Class Action: GE Operates Illegal Monopoly Over Servicing of GE Gas Anesthesia Machines
by Erin Shaak
Monroe County Health Care Authority D/B/A Monroe County Hospital v. General Electric Co., Inc. et al
Filed: March 14, 2019 ◆§ 1:19cv10485
General Electric Company faces a proposed class action lawsuit filed by an Alabama hospital that claims GE's anticompetitive conduct has caused healthcare providers to pay inflated prices for the maintenance and servicing of GE gas anesthesia machines.
General Electric Company GE Healthcare Inc. Datex-Ohmeda, Inc.
Massachusetts
General Electric Company, Inc. and two subsidiaries face a proposed class action lawsuit filed by an Alabama hospital that claims the companies’ anticompetitive conduct has caused healthcare providers to pay inflated prices for the maintenance and servicing of GE gas anesthesia machines. According to the lawsuit, GE has been restricting the ability of independent service organizations (ISOs) to operate in the market by limiting their access to necessary parts and training.
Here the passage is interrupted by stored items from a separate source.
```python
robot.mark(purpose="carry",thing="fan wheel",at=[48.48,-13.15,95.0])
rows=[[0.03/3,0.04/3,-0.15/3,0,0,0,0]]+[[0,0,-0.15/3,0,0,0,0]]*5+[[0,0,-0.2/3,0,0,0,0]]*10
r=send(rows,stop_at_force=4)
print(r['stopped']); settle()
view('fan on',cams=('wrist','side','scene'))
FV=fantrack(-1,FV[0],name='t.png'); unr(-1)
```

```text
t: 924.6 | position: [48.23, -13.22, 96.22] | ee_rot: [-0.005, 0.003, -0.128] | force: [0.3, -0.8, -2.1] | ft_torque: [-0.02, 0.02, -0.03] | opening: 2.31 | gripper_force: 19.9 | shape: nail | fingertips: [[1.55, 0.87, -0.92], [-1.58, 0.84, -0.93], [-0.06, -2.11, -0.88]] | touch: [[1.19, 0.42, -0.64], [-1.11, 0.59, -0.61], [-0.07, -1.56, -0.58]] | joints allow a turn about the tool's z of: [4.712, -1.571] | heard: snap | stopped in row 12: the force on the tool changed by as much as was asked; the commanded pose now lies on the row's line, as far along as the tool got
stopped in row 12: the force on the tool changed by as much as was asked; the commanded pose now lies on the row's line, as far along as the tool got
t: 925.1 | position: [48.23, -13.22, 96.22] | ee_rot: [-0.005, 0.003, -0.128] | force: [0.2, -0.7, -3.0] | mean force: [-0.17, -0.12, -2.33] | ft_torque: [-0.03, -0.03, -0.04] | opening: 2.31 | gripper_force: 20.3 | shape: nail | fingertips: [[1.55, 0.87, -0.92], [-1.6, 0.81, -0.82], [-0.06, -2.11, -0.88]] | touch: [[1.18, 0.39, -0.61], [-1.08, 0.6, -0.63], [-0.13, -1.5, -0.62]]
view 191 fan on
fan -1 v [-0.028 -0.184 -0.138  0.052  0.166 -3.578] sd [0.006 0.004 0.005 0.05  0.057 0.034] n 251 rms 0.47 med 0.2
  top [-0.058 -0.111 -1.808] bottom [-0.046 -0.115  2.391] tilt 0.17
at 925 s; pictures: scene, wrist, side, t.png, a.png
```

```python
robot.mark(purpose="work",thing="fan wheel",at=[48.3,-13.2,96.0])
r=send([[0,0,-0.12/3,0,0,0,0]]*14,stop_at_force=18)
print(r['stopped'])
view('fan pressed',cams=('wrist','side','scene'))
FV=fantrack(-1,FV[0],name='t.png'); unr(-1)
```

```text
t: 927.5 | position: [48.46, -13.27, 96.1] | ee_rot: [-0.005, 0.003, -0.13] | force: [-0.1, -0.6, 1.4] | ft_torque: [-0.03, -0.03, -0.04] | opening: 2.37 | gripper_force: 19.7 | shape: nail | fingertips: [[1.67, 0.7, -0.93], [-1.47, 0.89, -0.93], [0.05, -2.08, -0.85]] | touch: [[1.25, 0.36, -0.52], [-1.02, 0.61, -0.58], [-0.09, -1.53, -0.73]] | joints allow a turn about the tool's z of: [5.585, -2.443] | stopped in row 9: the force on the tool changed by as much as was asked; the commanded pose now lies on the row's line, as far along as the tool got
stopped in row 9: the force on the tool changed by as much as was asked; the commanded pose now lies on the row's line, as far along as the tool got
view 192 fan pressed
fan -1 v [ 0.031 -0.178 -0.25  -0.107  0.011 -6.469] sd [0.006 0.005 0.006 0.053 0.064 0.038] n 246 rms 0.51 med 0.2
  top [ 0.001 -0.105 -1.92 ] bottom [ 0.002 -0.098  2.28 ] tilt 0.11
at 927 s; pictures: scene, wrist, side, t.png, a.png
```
Absent healthy competition, the lawsuit alleges, GE has been able to charge supracompetitive prices for the servicing of its gas anesthesia machines.
In April 2011, GE appointed Alpha Source, Inc. as the exclusive distributor of GE parts to ISOs, the lawsuit explains. Alpha Source, however, does not keep a full inventory of GE parts, the suit says, and charges a premium price—approximately 18 to 20 percent above GE’s published list price—for the parts it does have. If a part is not in stock and needs to be ordered overnight from GE, the ISO is allegedly required to pay a premium price along with a flat $1,000 fee, regardless of actual shipping costs. It’s this difficulty in accessing necessary repair components, the plaintiff argues, that above all else puts ISOs in an unfortunate predicament.
“Because timely access to required parts is necessary for servicing, this lack of access has harmed ISOs’ ability to provide the same quality of servicing as GE does,” the complaint reads.
Moreover, GE in 2013 began restricting ISOs’ access to training courses on how to service GE anesthesia machines, the case states. The company allegedly shut down all of its training facilities to ISOs for “nearly a year” and, in October 2014, reopened just one facility with “new, restrictive policies.” The suit says GE frequently hinders ISOs’ ability to complete training by canceling or overbooking its courses, refusing to enroll ISOs in courses for newer machines, and requiring that ISOs disclose “numerous competitively-sensitive details” about their customers’ businesses during the application process.
The defendants’ allegedly anticompetitive conduct, the case says, has caused healthcare providers to pay inflated prices for the servicing of their GE anesthesia machines, as ISOs have been unable to provide lower-cost alternatives as they had in the past.
The suit points out that another lawsuit, Red Lion Medical Safety, Inc. v. General Electric Company, et al., was filed against GE in May 2015 over similar allegations and is currently awaiting final judgment.